14 thoughts on “All In A Day’s Whine…”

  1. That is so funny Lisa…I mean…Im so sorry. I hope writing it cleared your writers block! If it didn’t, don’t worry, the pity party is going all weekend, even on Monday, so feel free to whine again.

    Oh yeah, I definitely meant to invite you. Sorry about the address. 😉


  2. Great pity party. Listen don’t worry about your boobs. Just tuck them in your panties and you’ll be all good. The only problem I see with this is it will not help with the animal suicide, death, and hating you..with the dragging the floor they become pet toys. You can call them nipple nibblers.
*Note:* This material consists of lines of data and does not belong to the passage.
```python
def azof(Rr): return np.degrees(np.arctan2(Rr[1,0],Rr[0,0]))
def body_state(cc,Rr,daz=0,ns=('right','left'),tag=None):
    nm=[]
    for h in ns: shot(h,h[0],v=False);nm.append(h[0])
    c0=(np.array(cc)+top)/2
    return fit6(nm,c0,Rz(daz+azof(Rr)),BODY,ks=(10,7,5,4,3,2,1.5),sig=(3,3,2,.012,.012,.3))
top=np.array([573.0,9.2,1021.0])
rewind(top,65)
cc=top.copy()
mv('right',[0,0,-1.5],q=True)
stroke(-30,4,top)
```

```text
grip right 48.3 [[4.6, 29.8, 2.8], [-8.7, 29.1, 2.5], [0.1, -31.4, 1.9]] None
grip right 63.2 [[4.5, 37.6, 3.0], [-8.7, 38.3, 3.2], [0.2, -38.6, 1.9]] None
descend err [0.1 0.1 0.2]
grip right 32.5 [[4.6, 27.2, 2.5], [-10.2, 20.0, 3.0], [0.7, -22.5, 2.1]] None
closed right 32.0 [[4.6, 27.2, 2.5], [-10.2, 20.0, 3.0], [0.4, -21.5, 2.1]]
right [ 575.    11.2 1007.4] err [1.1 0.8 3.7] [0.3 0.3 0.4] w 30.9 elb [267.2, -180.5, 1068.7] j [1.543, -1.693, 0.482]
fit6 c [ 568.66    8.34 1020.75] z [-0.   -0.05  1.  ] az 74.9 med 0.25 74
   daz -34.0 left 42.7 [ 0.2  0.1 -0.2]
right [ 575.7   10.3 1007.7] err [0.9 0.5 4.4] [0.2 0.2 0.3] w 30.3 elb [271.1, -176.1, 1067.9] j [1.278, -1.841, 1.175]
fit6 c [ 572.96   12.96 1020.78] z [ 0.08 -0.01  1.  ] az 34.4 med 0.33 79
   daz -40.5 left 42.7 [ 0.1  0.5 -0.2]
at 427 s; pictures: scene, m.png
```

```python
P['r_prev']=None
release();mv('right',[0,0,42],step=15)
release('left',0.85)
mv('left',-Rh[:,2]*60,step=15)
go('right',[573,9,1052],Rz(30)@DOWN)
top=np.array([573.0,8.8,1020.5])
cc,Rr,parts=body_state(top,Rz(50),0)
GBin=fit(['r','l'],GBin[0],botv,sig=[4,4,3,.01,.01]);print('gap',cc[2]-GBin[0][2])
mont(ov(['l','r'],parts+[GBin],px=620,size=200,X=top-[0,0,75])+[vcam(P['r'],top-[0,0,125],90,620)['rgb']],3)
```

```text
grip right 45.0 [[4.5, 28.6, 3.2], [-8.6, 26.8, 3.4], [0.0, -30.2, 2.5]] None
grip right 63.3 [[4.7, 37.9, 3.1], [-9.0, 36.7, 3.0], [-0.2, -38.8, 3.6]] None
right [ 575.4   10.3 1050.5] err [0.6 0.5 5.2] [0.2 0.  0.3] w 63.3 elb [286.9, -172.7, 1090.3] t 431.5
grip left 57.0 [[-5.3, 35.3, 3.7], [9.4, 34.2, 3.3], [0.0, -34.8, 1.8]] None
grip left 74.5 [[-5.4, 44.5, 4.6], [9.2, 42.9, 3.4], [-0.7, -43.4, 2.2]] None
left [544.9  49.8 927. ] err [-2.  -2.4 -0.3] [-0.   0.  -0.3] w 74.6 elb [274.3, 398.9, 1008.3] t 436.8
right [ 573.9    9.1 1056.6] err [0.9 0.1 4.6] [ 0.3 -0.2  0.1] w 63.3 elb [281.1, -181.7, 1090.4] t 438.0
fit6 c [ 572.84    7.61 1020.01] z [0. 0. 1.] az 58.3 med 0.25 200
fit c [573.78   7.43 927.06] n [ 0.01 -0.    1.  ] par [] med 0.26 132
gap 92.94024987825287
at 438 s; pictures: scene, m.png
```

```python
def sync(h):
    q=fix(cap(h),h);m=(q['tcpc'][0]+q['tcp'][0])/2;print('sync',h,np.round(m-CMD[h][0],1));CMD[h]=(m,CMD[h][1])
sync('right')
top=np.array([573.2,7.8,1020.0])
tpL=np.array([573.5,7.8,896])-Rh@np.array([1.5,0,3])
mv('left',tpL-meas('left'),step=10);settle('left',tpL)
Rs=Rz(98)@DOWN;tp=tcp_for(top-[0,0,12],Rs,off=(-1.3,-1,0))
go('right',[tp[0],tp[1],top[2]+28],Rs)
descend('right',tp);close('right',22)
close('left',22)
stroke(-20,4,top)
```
    I know your friends are too busy for you BECAUSE you have writers block. Here’s what you do. Write every day and tell all their dirty secrets. I bet they contact you then.

    For the sleeping you should read my post, out wit yourself it is the picture on the left sidebar with the clown saying go to sleep. It will help you. Trust me. I (seriously) wrote that after more than 24 hours and now sleep. It might help your your nail grow…but you might want to keep it short to have and easier time pushing your Texas hernia back in.

    Now about those fugly feet…you really shouldn’t be worrying about the grey toe hair. I suggest you wax it and market it to the Grey Toe Hair fetish society. I bet they will pay big bucks for it.